In all, Parry described eight cases of hyperthyroidism. The first was of a woman aged 37 who came to him complaining of palpitations and some breathing problems. Three months after she delivered a child, she developed a mass on the right side of her neck that grew to cover both sides of the neck and her eyes protruded from their sockets. He assumed she had died when she stopped coming to him. With these descriptions, Parry is considered by many, including the famous physician William Osler, to be the first to describe hyperthyroidism. Osler said Graves’ disease should be called Parry’s disease, since he described it before Flajani (1802) and Graves, who published in 1835. However, according to a chapter in the book Thyroid Disorders (S. Imam and S. Ahmad, eds., Springer 2016), the first written description goes way back to Egypt, 1550 B.C.! This chapter bears the title, “Autoimmune Thyroid Disease (Flajani-Parry-Graves-von Basedow Disease): Etiopathogenesis, Clinical Manifestations and Diagnosis. Another source listed the disease with nine names! It’s probably a good thing that we just call it Graves’ disease.

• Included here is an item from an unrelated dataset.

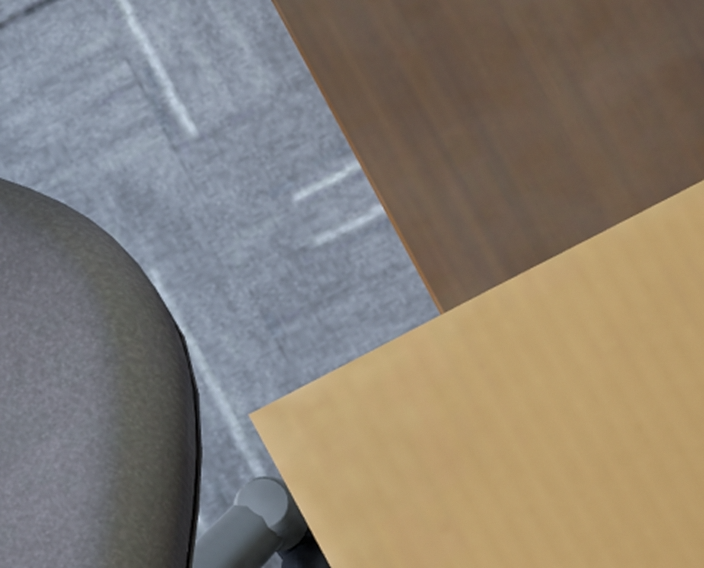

Caleb Parry had many interests beyond his medical practice. He was a geologist, had a collection of 20,000 fossils, and was a member of the Society of Natural History of Gottingen. He was also a breeder of merino sheep and experimented to produce a better quality of wool, which led to his election as vice-president of the Merino Society of London.
Now when you feel your pulse or pains in your chest, suffer from hyperthyroidism, have to get a tetanus shot or have the misfortune of getting rabies vaccine, think of the amazing Dr. Caleb Parry.
Note: In the original post I inadvertently left out that this was a guest post.